Art Me! : c’est fini !

Sans doute êtes vous déjà passés devant cette vitrine sans prétention, mais l'aviez-vous seulement remarquée ? Saviez-vous qu'il s'y vendait des œuvres originales ? Il y a de cela quelques semaines nous avions rencontré Brice Peter, le fondateur de la galerie Art Me! située 9 Rue de la Barillerie à Nantes, à deux pas des Galeries Lafayette. Sa démarche de démocratisation de l’œuvre d’art, atypique et généreuse nous avait beaucoup intéressés à Fragil. Cet aspect éducation à l’art faisait en effet parfaitement écho à notre éducation aux médias.

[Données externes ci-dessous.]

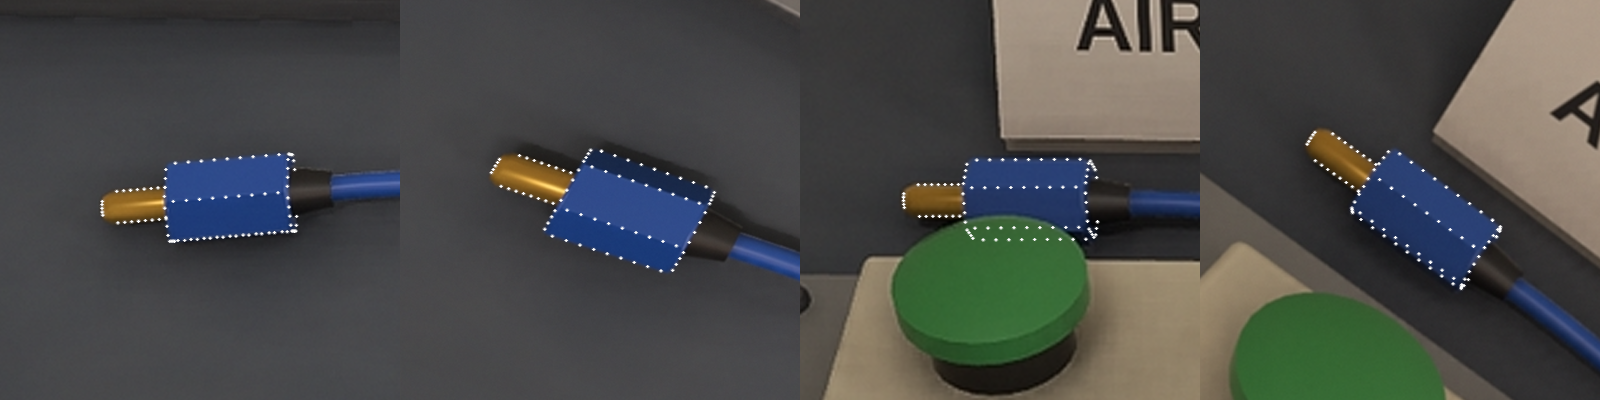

Nous aimons et défendons cette idée, au cœur de notre démarche, selon laquelle la culture appartient à tous et à toutes. Que nous pouvons nous l’approprier. C’est donc avec dépit, et alors que l’article qui devait la présenter était encore en écriture, que nous avons appris la fermeture de cette galerie pas comme les autres. Les manifestations de 2016 qui quatre mois durant ont mis à mal notre centre ville lui ont porté un coup financier qui s’est avéré fatal. Art Me!, ce lieu iconoclaste qui avait su fédérer public, galeries et collectionneurs, a fermé ses portes le 10 mars.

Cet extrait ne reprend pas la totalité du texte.